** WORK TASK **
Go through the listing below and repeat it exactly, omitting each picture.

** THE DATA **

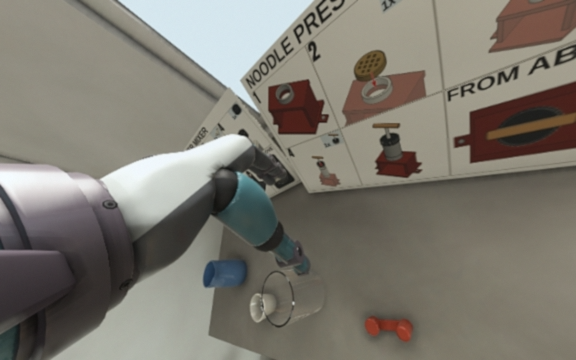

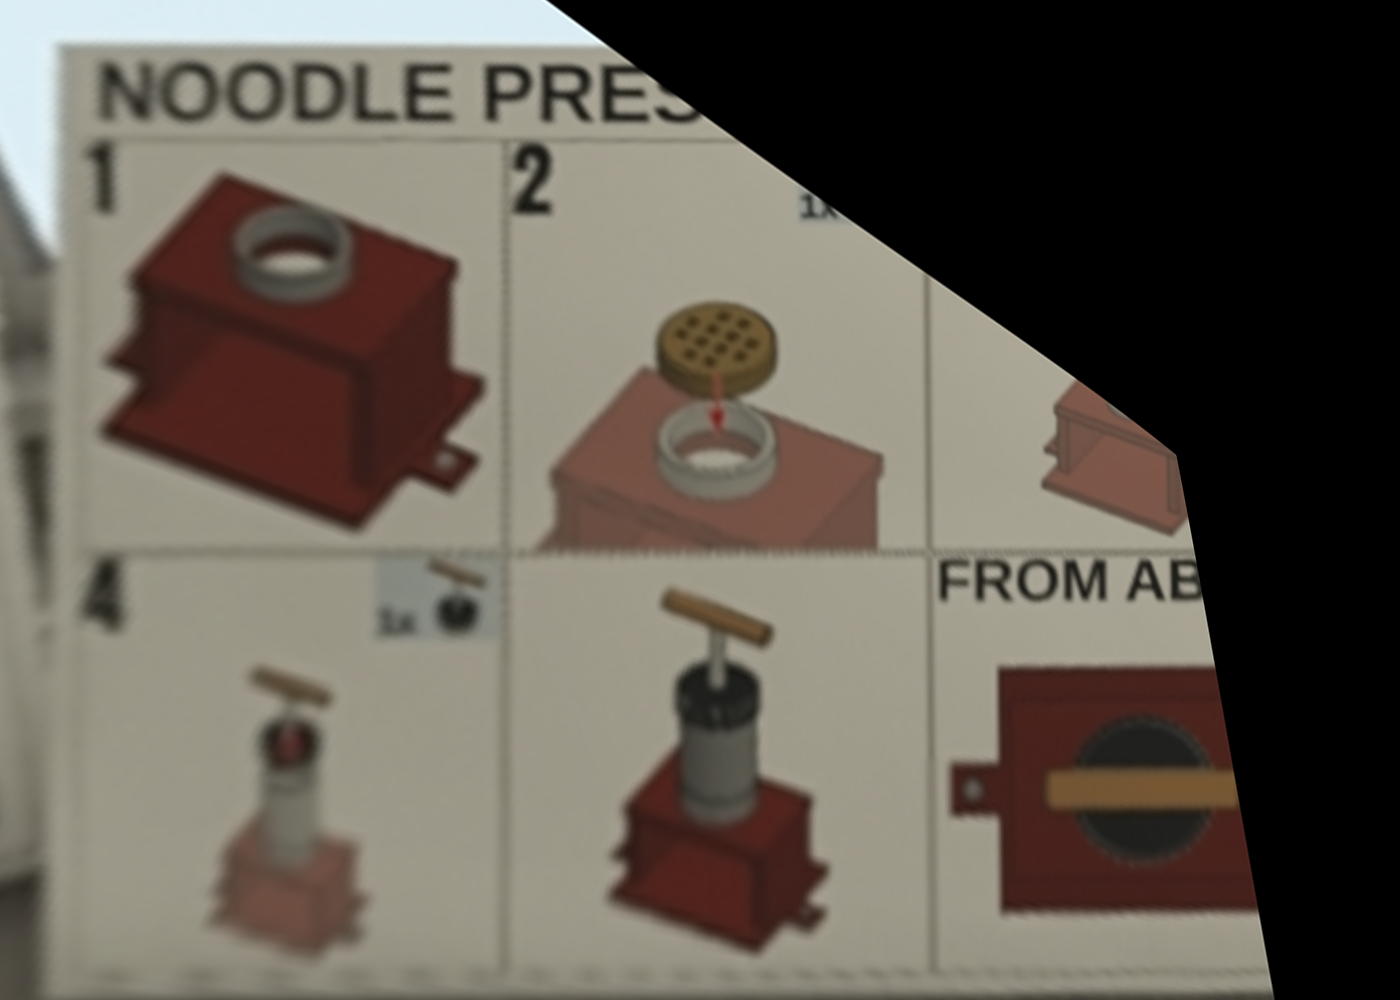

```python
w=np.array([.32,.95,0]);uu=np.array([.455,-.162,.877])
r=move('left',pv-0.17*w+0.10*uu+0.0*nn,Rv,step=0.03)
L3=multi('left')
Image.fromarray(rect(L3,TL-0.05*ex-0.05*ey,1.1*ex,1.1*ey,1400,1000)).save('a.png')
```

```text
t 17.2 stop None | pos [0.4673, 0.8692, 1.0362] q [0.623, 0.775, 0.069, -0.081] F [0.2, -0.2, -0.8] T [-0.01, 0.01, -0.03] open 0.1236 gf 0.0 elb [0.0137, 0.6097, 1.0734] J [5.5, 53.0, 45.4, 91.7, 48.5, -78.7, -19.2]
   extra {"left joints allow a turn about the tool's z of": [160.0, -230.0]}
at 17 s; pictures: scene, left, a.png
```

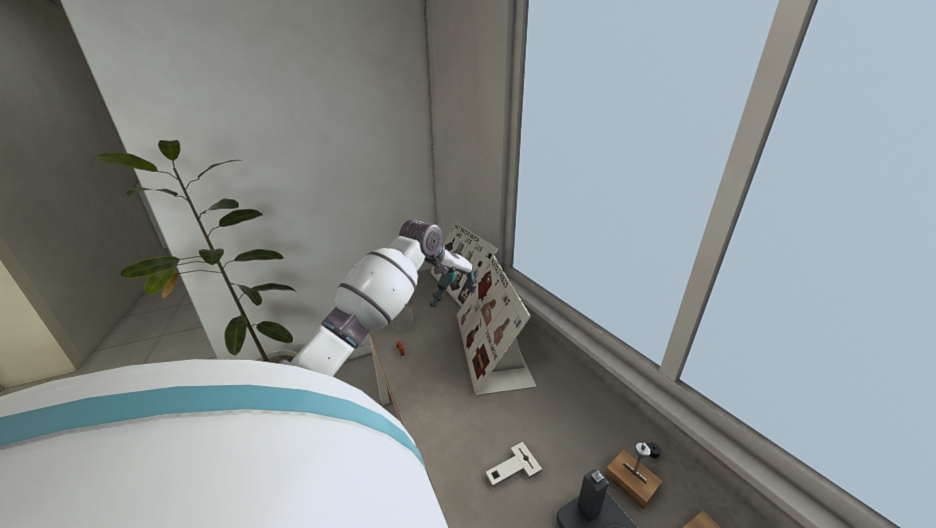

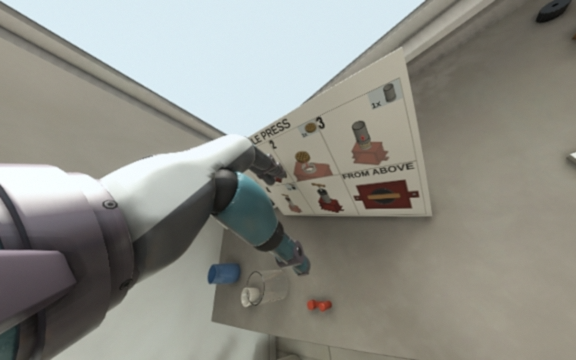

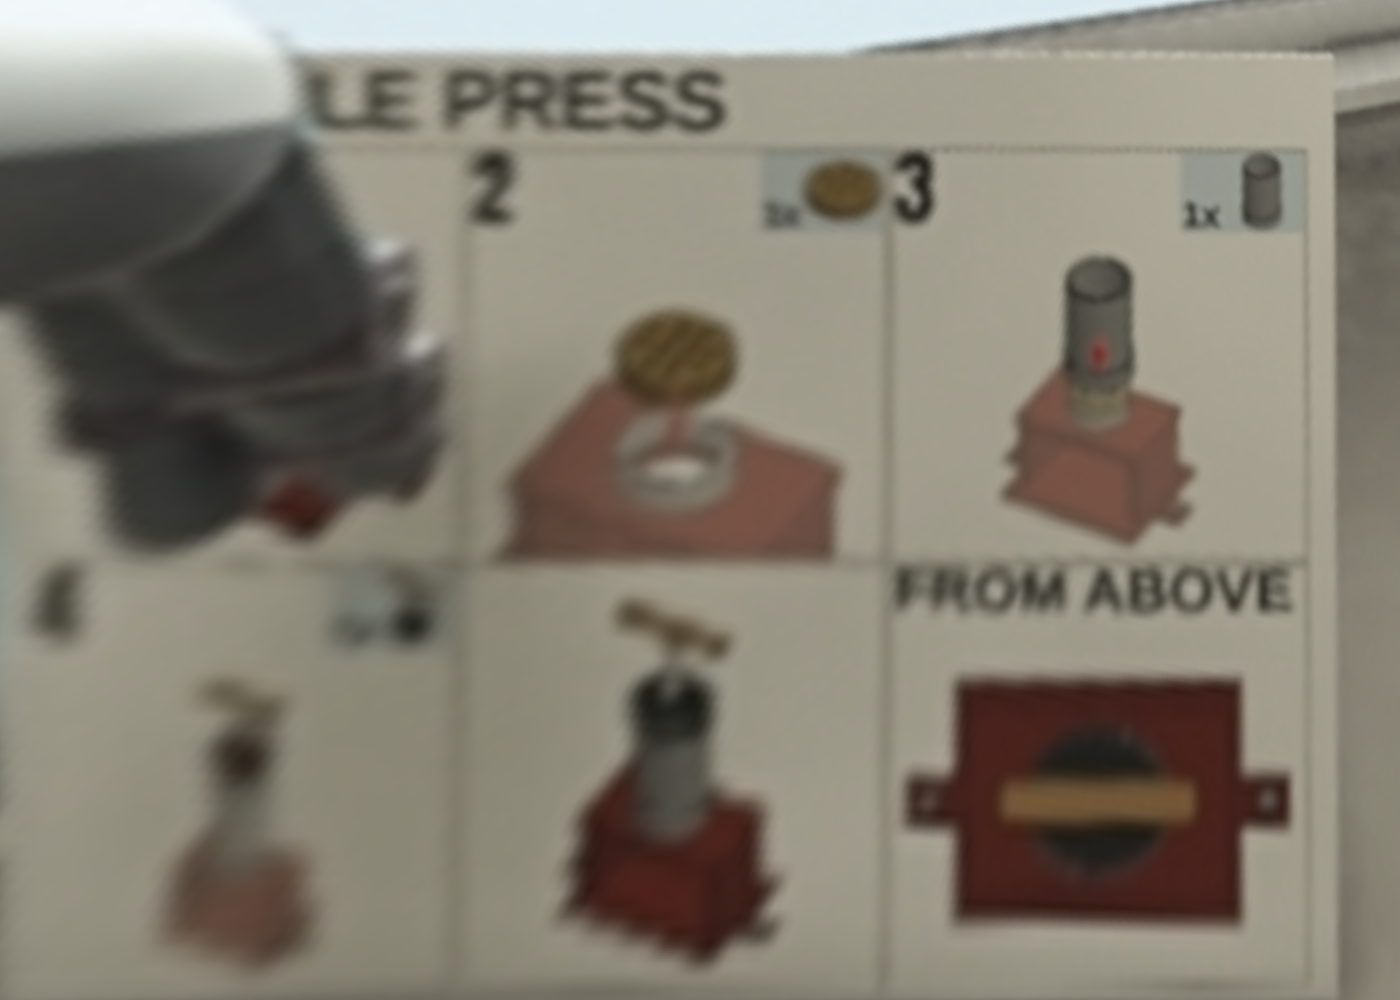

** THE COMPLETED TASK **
```python
w=np.array([.32,.95,0]);uu=np.array([.455,-.162,.877])
r=move('left',pv-0.17*w+0.10*uu+0.0*nn,Rv,step=0.03)
L3=multi('left')
Image.fromarray(rect(L3,TL-0.05*ex-0.05*ey,1.1*ex,1.1*ey,1400,1000)).save('a.png')
```

```text
t 17.2 stop None | pos [0.4673, 0.8692, 1.0362] q [0.623, 0.775, 0.069, -0.081] F [0.2, -0.2, -0.8] T [-0.01, 0.01, -0.03] open 0.1236 gf 0.0 elb [0.0137, 0.6097, 1.0734] J [5.5, 53.0, 45.4, 91.7, 48.5, -78.7, -19.2]
   extra {"left joints allow a turn about the tool's z of": [160.0, -230.0]}
at 17 s; pictures: scene, left, a.png
```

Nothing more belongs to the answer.